These three young men were not afraid of the king. They said:
“O King Nebuchadnezzar, we are ready to answer you at once. The God whom we serve is able to save us from the fiery furnace, and we know that he will save us. But if it is God’s will that we should die, even then you may understand, O king, that we will not serve your gods, nor worship the golden image.”
This answer made the king more furious than before. He said to his servants:
“Make a fire in the furnace hotter than ever it has been before, as hot as fire can be made; and throw these three men into it.”
Then the soldiers of the king’s army seized the three young Jews, as they stood in their loose robes, with their turbans on their heads. They tied them with ropes, and dragged them to the mouth of the furnace, and threw them into the fire. The flames rushed from the opened door with such fury that they burned even to death the soldiers who were holding these men; and the men themselves fell down bound into the middle of the fiery furnace.
But an angel befriended them and they were unhurt.
[Illustration: An angel befriended them]
King Nebuchadnezzar stood in front of the furnace, and looked into the open door. As he looked, he was filled with wonder at what he saw; and he said to the nobles around him:
“Did we not throw three men bound into the fire? How is it then that I see four men loose walking in the furnace; and the fourth man looks as though he were a son of the gods?”
And the nobles who stood by could scarcely speak, so great was their surprise.
“It is true, O king,” at last they said to Nebuchadnezzar, “that we cast these men into the flames, expecting them to be burned up; and we cannot understand how it happens that they have not been destroyed.”
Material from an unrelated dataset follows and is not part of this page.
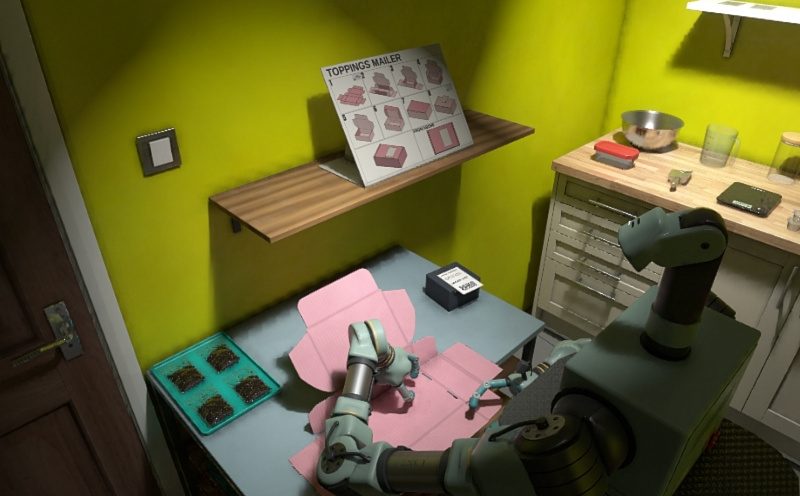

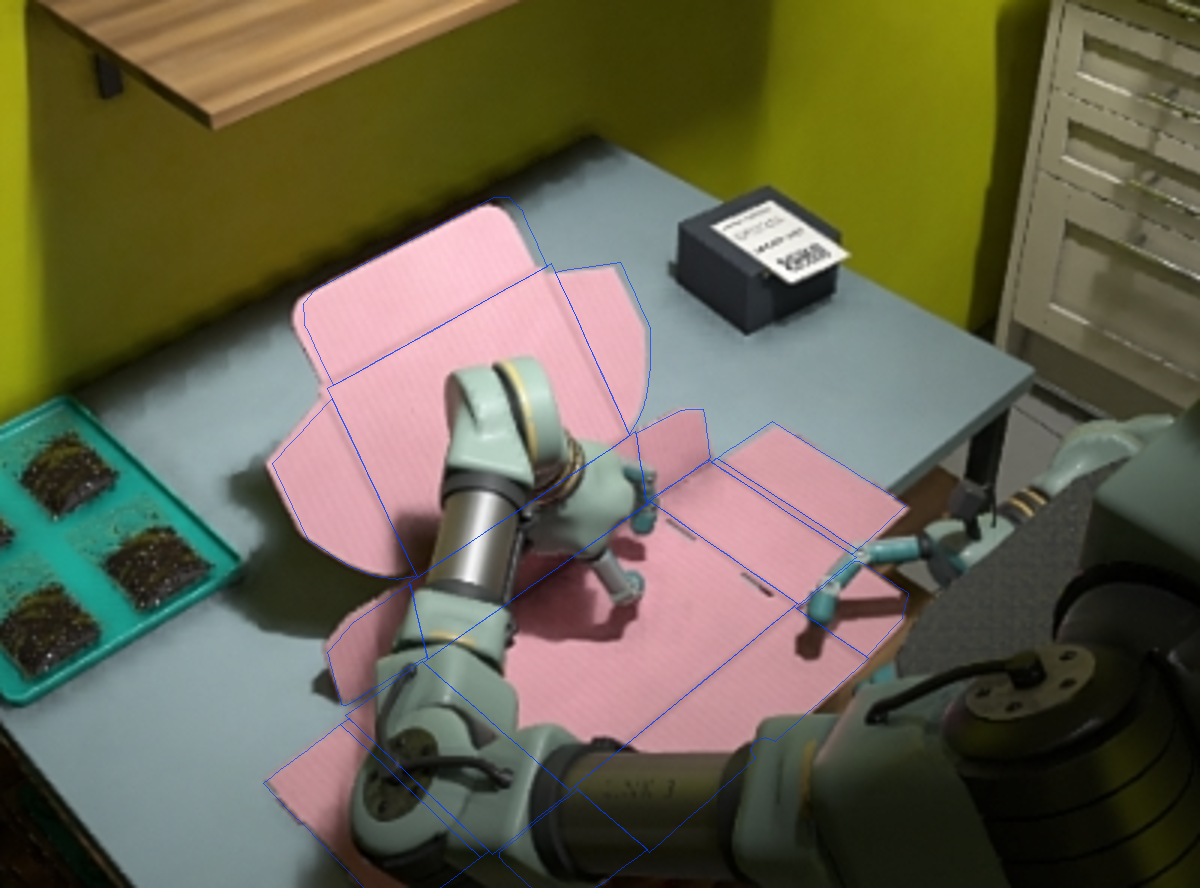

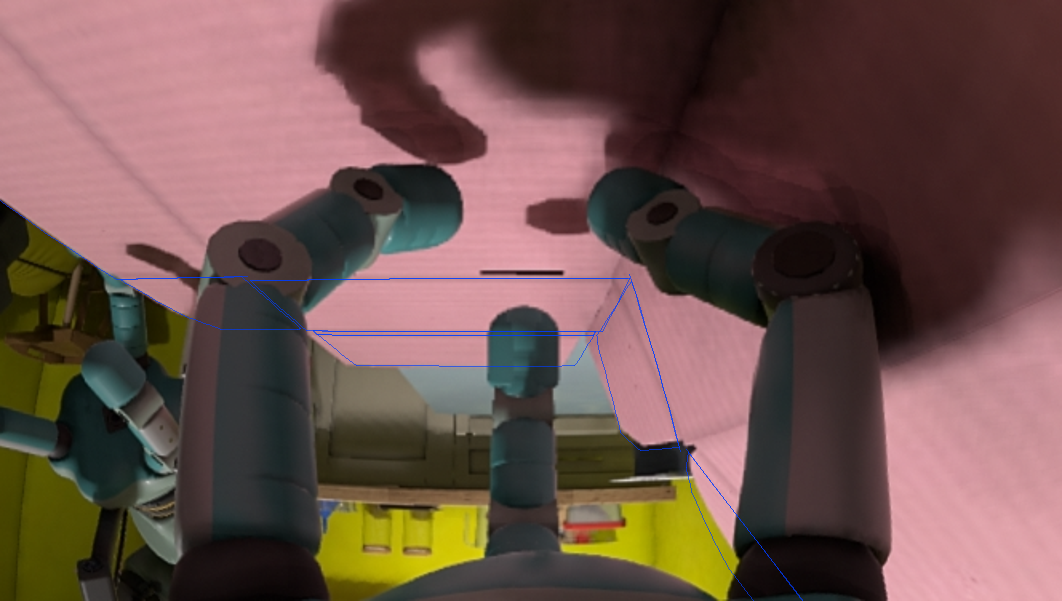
The king came near to the door of the furnace, as the fire became lower; and he called out to the three men within it:
“Shadrach, Meshach, and Abed-nego, ye who serve the Most High God, come out of the fire, and come to me.”
They came out and stood before the king, in the sight of all the princes, and nobles, and rulers; and every one could see that they were alive.
Their garments had not been scorched, nor their hair singed, nor was there even the smell of fire upon them.
Then King Nebuchadnezzar said before all his rulers:
“Blessed be the God of Shadrach, Meshach, and Abed-nego, who has sent his angel, and has saved the lives of these men who trusted in him. I make a law that no man in all my kingdoms shall say a word against their God, for there is no other god who can save in this manner those who worship him. And if any man speaks a word against their God, the Most High God, that man shall be cut in pieces, and his house shall be torn down.”
After King Nebuchadnezzar died, his kingdom became weak, and the city of Babylon was taken by the Medes and Persians, under Cyrus, a great warrior.